High-frequency acoustic scattering from thermally generated turbulence

Abstract

The results of a laboratory experiment are presented for the case of high-frequency broadband multistatic acoustic scatter from a thermally generated buoyant plume. The dominant scattering mechanism is changes in the relative compressibility, which is related to the temperature difference from ambient. Far-field weak scattering theory is used to describe the scattering process. This results in a simple relationship between the complex acoustic scatter and the one-component, three-dimensional Fourier transform of the temperature field measured at the scattering producing Fourier component K, defined as the Bragg wave number. This wave number is the magnitude of the difference wave vector between the scattered and incident wave vectors. Theory predicts for measurements made in the same scattering direction that spectral estimates for overlapping Bragg wave numbers be identical.

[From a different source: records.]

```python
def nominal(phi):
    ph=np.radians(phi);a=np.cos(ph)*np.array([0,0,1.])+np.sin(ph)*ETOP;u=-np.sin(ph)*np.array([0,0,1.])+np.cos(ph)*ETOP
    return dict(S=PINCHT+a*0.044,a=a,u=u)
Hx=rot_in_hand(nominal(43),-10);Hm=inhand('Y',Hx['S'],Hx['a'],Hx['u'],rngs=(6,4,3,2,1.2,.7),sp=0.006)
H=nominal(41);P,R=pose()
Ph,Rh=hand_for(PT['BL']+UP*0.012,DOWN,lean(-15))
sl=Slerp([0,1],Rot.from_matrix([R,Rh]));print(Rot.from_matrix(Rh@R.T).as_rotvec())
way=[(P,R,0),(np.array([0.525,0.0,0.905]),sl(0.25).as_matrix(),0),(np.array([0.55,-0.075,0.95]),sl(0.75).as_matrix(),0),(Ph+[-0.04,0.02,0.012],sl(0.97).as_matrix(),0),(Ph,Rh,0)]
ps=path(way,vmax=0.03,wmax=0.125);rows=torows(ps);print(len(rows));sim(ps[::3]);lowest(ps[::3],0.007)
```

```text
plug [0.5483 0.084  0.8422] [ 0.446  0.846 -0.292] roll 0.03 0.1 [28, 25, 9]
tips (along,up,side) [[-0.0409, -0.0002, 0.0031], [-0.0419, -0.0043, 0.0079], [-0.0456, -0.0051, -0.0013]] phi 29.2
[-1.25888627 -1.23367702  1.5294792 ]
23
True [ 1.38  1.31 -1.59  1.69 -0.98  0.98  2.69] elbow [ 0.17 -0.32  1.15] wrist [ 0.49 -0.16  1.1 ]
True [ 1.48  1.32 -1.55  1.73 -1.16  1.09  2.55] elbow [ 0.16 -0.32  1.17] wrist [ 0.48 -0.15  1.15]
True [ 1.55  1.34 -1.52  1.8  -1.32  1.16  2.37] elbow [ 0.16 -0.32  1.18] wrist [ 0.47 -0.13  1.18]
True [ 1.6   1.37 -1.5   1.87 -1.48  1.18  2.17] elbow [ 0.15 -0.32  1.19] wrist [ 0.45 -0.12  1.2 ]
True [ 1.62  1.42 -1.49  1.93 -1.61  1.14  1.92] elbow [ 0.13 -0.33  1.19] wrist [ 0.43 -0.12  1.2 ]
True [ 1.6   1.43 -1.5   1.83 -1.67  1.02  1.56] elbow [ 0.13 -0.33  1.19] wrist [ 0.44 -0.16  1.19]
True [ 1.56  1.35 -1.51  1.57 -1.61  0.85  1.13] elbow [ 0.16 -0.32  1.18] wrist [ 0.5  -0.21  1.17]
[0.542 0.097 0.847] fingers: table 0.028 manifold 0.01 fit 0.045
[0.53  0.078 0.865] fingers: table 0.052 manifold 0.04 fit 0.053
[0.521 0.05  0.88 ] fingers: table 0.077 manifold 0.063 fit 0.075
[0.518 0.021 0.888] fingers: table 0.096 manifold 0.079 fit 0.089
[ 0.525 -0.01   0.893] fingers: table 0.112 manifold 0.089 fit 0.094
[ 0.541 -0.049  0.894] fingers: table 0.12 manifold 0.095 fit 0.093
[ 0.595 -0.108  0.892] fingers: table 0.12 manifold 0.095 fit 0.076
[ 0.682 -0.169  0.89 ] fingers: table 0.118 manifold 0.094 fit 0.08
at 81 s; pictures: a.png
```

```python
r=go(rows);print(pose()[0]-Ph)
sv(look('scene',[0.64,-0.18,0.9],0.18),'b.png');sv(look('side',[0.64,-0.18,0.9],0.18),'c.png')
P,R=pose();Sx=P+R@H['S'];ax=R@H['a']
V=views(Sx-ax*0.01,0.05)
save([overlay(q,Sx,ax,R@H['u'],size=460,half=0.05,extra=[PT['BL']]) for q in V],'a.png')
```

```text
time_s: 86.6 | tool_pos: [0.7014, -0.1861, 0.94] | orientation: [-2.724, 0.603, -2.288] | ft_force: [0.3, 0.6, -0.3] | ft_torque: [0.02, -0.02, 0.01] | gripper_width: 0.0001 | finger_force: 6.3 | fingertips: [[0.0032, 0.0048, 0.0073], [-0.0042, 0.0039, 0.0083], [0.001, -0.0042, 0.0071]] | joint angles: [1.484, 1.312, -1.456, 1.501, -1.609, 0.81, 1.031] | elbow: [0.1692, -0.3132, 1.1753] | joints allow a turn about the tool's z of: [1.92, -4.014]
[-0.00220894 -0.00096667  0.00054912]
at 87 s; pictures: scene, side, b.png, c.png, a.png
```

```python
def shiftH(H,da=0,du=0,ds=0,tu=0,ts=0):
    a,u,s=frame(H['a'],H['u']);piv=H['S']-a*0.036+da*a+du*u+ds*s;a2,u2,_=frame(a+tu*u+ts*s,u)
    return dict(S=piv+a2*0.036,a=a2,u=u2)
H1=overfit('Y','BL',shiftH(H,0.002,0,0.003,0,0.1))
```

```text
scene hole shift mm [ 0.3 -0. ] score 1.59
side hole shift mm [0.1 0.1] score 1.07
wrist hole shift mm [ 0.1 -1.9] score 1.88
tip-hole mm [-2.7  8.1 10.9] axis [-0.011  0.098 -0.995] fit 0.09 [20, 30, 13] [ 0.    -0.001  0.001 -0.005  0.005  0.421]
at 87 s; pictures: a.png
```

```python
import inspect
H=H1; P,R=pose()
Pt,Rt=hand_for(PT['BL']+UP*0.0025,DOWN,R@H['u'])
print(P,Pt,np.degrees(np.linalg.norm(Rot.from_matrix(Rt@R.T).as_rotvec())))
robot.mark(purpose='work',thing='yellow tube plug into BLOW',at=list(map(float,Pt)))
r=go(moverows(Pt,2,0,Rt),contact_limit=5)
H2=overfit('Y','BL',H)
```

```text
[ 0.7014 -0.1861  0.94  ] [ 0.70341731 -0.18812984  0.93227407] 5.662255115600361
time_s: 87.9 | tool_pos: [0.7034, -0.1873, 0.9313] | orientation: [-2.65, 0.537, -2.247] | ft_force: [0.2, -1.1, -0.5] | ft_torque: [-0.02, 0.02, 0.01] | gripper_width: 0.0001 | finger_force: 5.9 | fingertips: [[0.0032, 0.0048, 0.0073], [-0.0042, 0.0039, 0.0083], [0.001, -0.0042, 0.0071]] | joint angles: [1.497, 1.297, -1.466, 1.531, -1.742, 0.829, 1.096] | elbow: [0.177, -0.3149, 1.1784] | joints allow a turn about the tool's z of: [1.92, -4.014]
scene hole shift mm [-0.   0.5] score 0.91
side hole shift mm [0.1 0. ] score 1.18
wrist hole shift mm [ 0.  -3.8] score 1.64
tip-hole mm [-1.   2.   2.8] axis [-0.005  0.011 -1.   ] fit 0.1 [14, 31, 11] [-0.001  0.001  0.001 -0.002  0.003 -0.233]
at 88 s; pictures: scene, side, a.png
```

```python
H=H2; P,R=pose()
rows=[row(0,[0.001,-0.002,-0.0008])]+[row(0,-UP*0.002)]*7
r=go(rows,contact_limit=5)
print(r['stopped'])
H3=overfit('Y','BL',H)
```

Utilizing data collected from simultaneous multiple bistatic configurations with parallel Bragg wave vectors yields a more fully resolved spectral estimate of the scattering producing temperature field. A time series of the spectral estimate of the turbulent temperature field is shown for a three-channel bistatic common Bragg direction measurement. The results indicate agreement between the spectral estimates in the regions of overlapping Bragg wave numbers, validating the theoretical description. The time series also shows strong, yet highly variable nulls in the wave-number spectrum of the turbulence. [Work supported by ONR.]